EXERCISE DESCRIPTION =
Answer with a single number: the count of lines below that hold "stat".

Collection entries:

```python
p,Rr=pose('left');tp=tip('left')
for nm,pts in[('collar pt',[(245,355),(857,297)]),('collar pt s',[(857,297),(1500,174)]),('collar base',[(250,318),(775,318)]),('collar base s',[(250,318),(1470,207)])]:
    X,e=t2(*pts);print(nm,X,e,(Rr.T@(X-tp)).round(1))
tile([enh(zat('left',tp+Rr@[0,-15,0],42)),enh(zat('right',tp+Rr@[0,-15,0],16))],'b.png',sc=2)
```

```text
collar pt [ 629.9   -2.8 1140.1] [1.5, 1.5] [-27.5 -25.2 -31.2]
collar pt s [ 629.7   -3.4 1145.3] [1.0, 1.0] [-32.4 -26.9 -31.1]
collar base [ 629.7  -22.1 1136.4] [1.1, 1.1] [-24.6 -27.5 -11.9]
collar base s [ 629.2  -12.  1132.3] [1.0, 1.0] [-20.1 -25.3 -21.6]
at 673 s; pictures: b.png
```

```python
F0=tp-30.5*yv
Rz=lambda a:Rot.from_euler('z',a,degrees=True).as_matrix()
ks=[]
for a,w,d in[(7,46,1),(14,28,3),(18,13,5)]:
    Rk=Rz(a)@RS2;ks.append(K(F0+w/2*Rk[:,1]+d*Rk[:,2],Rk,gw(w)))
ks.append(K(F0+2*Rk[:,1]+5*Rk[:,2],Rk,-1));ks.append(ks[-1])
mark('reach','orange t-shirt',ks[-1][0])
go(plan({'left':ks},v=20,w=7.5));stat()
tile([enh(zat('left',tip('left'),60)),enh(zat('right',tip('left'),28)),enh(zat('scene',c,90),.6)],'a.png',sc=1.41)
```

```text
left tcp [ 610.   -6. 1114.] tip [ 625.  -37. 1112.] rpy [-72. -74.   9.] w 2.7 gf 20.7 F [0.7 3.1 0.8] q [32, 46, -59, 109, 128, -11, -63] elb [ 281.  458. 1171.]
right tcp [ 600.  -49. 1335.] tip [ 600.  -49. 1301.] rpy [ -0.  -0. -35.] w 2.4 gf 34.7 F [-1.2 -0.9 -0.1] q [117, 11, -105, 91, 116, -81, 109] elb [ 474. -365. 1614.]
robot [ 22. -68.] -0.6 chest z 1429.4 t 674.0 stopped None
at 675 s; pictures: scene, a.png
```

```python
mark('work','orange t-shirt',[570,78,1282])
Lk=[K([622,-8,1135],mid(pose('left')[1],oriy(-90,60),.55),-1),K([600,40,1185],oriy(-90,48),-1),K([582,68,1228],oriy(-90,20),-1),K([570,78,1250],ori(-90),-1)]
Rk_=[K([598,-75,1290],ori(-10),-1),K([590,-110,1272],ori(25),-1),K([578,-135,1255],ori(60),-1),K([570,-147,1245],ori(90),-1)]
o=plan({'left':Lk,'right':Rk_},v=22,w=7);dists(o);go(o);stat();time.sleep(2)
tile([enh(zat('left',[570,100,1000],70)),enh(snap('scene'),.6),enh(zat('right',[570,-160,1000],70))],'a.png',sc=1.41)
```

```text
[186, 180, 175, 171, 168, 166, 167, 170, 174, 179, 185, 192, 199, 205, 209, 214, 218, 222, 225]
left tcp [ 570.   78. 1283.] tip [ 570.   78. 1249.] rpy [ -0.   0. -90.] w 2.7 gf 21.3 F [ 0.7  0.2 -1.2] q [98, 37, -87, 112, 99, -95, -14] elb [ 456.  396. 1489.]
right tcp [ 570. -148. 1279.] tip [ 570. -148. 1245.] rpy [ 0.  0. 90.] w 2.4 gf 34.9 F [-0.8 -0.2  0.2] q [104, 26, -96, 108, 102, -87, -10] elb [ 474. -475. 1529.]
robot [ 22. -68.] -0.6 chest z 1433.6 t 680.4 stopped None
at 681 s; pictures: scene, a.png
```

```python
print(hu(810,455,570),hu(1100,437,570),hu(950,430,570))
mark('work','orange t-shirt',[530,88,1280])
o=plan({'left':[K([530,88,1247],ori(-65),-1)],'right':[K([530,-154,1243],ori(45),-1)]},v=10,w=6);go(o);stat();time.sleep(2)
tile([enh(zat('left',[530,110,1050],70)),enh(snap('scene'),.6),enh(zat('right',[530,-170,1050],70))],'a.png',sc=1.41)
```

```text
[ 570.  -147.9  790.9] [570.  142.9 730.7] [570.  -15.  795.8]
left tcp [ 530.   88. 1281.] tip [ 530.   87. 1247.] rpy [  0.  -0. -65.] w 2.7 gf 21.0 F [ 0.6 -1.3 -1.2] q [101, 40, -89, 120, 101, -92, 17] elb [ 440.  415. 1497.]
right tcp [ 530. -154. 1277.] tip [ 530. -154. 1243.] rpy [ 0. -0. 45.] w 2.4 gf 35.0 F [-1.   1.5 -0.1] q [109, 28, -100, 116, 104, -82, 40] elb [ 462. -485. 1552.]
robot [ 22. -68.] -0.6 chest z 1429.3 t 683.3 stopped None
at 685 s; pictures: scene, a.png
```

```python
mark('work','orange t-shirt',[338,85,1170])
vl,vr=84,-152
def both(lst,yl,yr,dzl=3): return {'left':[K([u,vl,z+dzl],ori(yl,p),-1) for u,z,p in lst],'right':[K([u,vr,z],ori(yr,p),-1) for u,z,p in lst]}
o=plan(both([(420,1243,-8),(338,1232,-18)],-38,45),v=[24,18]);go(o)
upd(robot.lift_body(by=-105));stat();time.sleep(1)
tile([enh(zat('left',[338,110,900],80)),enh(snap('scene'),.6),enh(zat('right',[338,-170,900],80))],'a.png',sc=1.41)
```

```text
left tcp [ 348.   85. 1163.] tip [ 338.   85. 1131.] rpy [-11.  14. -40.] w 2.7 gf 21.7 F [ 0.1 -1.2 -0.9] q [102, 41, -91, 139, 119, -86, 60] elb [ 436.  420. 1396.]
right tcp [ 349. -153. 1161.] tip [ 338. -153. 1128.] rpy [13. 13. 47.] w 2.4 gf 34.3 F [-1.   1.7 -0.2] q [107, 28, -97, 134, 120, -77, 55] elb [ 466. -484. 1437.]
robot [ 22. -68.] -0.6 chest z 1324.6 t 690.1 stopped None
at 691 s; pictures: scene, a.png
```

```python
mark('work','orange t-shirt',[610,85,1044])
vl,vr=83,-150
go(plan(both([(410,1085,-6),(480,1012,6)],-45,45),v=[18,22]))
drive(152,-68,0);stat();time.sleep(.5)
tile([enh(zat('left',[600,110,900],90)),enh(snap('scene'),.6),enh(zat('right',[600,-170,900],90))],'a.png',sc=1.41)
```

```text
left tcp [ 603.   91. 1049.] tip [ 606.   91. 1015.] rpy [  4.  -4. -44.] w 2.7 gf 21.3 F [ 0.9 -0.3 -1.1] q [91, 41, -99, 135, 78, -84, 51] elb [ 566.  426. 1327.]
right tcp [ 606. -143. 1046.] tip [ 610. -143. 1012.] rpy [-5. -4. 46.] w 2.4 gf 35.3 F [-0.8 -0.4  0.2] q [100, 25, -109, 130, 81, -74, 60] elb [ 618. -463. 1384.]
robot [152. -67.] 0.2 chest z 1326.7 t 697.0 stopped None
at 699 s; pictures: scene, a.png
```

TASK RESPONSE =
5